AI-rewrites the medical criteria so a patient or caregiver can understand them. Always confirm with the trial site.
Inclusion criteria:
* age 18 or older
* admitted to the hospital with a primary diagnosis of decompensated heart failure
* onset of cardiorenal syndrome after hospitalization or pre-hospitalization
* after hospitalization - onset of cardiorenal syndrome after hospitalization must occur within 10 days from the time of admission after receiving IV diuretics
* pre-hospitalization - onset of cardiorenal syndrome pre-hospitalization must occur within 12 weeks of the index hospitalization in the setting of escalating doses of outpatient diuretics
* persistent volume overload
Exclusion criteria:
* intravascular volume depletion based on investigator"s clinical assessment
* acute coronary syndrome within 4 weeks
* indication for hemodialysis
* creatinine \> 3.5 mg per deciliter at admission to the hospital
* systolic blood pressure \< 90 mmHg at the time of enrollment
* alternative explanation for worsening renal function such as obstructive nephropathy,contrast induced nephropathy, acute tubular necrosis
* Hematocrit \> 45%
* poor venous access
* clinical instability likely to require the addition of intravenous vasoactive drugs including vasodilators and/or inotropic agents
* allergy or contraindications to the use of heparin
* the use of iodinated radio contrast material in the last 72 hours or anticipated use of IV contrast during the current hospitalization
* known bilateral renal artery stenosis
* active myocarditis
* hypertrophic obstructive cardiomyopathy
* severe valvular…
Questions worth asking your doctor
Bring these to your next appointment. They're a starting point for a shared conversation — not a sign you qualify or a recommendation to enrol.
1Based on my diagnosis and history, is this trial worth exploring for me — or is there a standard treatment we should try first?
2What does this trial's phase tell us about how much is already known about its safety and benefit?
3What would taking part actually involve for me — visits, tests, time, and travel?
4What are the known and possible risks or side effects I should weigh, and how would they be monitored?
5If this trial isn't the right fit, what other options or trials would you suggest I look into?

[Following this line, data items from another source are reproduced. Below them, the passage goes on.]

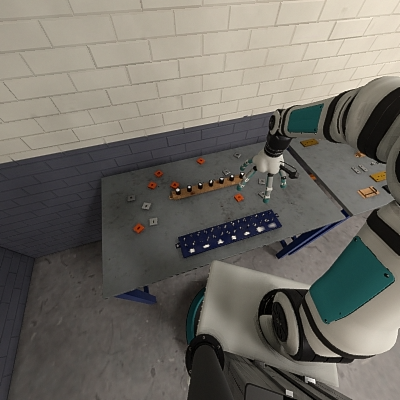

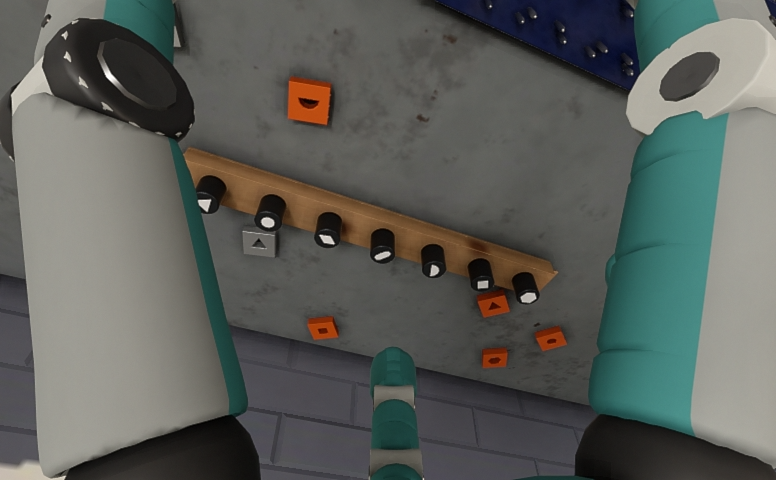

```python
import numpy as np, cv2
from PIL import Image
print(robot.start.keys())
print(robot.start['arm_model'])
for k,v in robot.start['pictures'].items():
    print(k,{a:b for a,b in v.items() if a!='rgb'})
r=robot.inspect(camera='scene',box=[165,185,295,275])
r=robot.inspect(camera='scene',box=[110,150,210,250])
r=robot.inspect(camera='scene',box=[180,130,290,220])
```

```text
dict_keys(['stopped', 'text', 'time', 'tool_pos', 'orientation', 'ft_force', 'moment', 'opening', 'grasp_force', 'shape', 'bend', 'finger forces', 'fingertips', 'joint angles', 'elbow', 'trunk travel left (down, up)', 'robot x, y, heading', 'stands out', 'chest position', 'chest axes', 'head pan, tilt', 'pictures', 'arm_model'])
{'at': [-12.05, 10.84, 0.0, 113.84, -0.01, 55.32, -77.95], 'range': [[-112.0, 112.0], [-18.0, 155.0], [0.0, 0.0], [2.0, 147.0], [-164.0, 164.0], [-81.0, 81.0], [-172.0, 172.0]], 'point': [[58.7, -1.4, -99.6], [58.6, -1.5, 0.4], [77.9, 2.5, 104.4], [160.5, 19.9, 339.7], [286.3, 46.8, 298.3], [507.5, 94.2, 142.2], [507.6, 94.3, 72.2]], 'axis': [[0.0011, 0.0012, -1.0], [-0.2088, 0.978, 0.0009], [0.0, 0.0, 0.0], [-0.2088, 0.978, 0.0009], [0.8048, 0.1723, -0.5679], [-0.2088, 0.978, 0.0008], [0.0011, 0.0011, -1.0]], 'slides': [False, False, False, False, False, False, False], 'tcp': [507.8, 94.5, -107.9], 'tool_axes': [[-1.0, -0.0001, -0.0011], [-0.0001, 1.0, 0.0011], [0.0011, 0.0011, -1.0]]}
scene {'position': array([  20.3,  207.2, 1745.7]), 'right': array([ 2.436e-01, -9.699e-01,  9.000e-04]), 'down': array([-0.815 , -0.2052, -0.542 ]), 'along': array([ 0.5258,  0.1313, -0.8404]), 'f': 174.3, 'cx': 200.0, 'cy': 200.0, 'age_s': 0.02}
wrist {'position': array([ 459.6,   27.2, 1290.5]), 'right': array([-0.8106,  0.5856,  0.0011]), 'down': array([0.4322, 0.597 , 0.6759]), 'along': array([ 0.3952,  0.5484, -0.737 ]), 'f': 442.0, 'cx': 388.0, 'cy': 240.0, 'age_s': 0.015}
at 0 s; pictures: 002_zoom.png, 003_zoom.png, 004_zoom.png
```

Generated to help you prepare — always confirm anything about your own eligibility and care with the study team and your doctor.
Questions for the trial coordinator
The trial coordinator is the person who runs the study day to day. These cover the practical side — logistics, costs, and what taking part would actually mean for your life. The study team confirms whether you meet the criteria; these are questions to ask, not a sign you qualify.

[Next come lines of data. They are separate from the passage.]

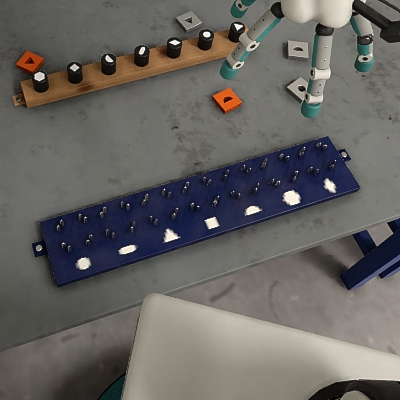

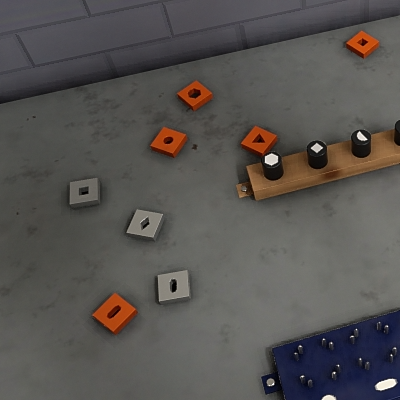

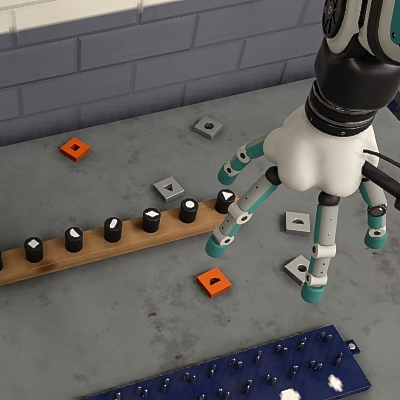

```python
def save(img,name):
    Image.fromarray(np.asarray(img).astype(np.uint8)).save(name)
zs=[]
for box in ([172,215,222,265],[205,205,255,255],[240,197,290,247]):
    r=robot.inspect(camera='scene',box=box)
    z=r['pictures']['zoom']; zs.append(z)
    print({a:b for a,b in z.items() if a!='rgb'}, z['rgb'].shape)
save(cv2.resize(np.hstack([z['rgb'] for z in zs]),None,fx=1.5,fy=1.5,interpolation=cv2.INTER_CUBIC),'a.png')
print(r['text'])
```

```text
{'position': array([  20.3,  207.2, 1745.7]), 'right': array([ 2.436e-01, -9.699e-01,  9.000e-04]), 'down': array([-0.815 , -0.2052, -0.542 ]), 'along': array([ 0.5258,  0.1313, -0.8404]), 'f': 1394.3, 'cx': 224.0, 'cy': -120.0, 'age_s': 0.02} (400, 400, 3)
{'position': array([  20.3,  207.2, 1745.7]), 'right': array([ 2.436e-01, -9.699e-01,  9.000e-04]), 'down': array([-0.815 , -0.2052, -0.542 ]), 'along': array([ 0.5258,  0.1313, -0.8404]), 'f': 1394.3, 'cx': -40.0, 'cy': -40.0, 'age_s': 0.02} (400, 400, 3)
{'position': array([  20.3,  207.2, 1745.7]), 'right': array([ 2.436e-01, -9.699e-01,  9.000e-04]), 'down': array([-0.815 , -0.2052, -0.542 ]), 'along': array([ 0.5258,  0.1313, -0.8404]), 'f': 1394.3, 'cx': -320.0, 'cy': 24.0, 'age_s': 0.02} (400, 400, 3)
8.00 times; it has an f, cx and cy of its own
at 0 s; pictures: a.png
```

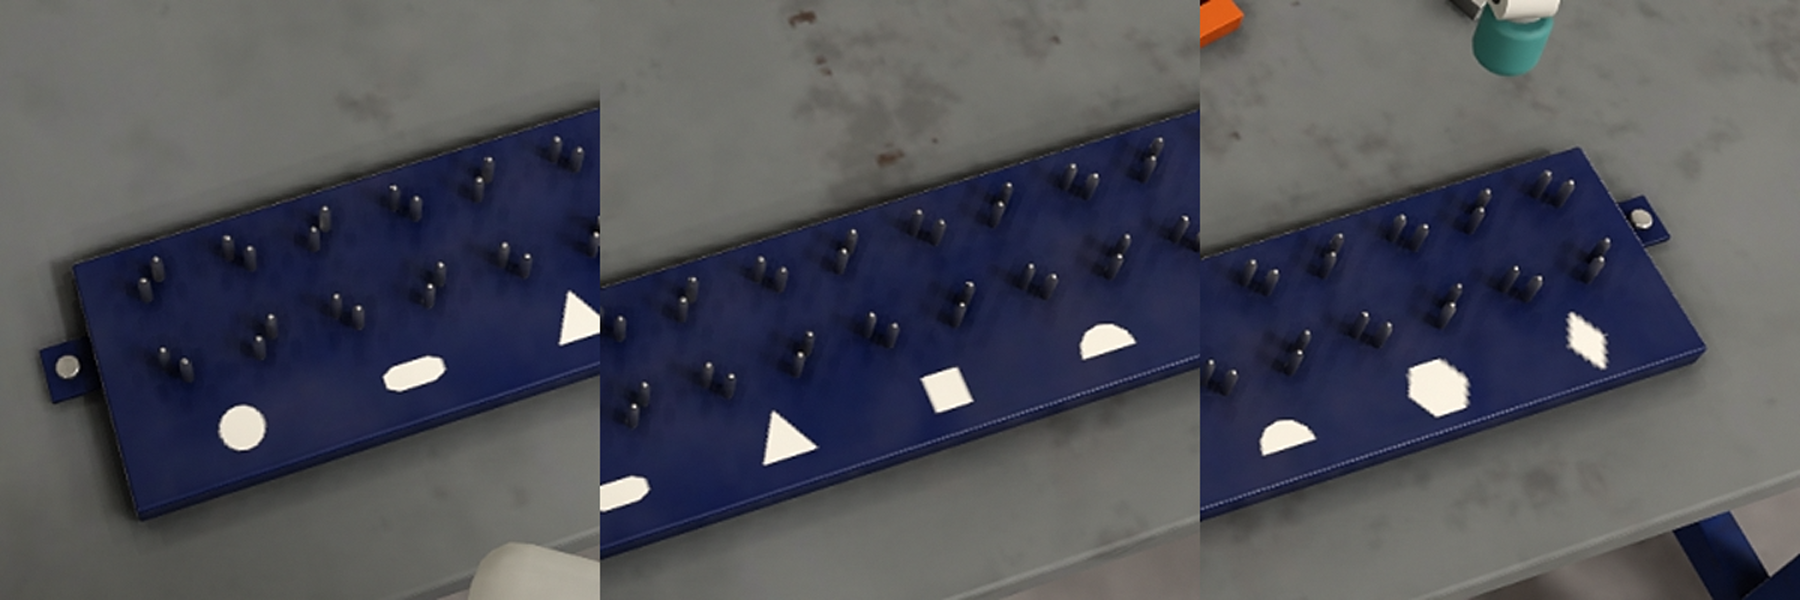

1What does taking part actually involve week to week — how many visits, where, and how long does each one take?
2What costs are covered by the study, and what might I have to pay for myself, including travel, parking, or time off work?
3What happens during screening, and what happens if the study team confirms I don't meet the criteria after those tests?

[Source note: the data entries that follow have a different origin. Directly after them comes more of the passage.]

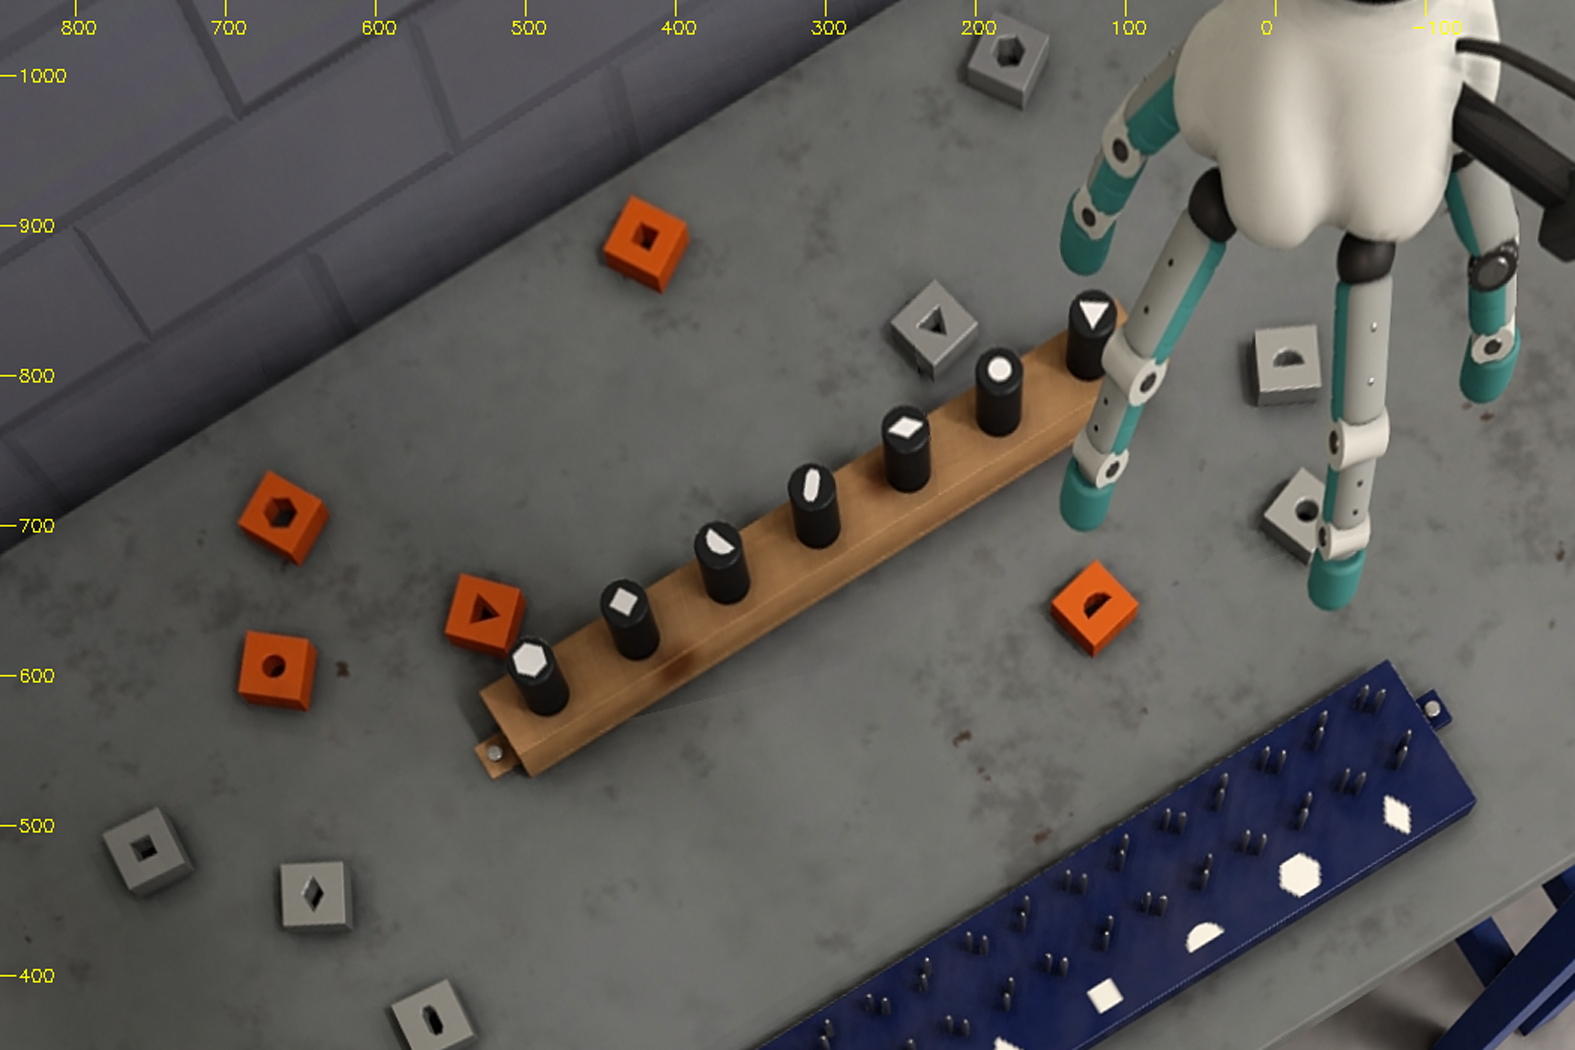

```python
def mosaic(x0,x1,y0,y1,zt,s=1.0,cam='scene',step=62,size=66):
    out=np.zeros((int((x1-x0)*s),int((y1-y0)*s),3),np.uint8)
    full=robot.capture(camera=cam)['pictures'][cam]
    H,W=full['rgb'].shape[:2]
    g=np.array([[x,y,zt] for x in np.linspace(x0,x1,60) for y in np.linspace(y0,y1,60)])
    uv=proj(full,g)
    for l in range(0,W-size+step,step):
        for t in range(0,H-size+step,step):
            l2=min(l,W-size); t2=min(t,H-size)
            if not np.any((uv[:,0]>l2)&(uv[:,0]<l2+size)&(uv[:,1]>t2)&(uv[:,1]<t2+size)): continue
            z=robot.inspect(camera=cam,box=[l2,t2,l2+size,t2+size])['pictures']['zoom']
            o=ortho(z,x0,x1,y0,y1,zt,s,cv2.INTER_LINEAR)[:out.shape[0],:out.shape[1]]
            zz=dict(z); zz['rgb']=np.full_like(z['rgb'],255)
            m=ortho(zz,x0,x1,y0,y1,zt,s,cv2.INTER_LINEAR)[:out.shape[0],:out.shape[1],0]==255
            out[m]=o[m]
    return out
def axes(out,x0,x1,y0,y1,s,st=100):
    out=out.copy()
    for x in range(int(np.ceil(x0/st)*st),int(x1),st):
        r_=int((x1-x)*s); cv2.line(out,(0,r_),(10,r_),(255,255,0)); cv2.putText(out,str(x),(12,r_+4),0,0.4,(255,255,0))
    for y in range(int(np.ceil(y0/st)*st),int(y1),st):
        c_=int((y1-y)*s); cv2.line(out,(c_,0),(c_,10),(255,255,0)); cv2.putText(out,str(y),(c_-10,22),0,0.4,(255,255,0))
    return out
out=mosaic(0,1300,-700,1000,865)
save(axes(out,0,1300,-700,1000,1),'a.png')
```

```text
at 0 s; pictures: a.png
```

4Who pays for the scans, blood work, and other tests the trial requires — the study, my insurance, or me?
5How will being in the trial affect my regular care, and will my own doctor stay informed and involved?
6Can I leave the trial at any point if I change my mind, and what would happen to my care if I do?
A starting point for the conversation — always confirm anything about your own eligibility, costs, and care with the study team and your doctor.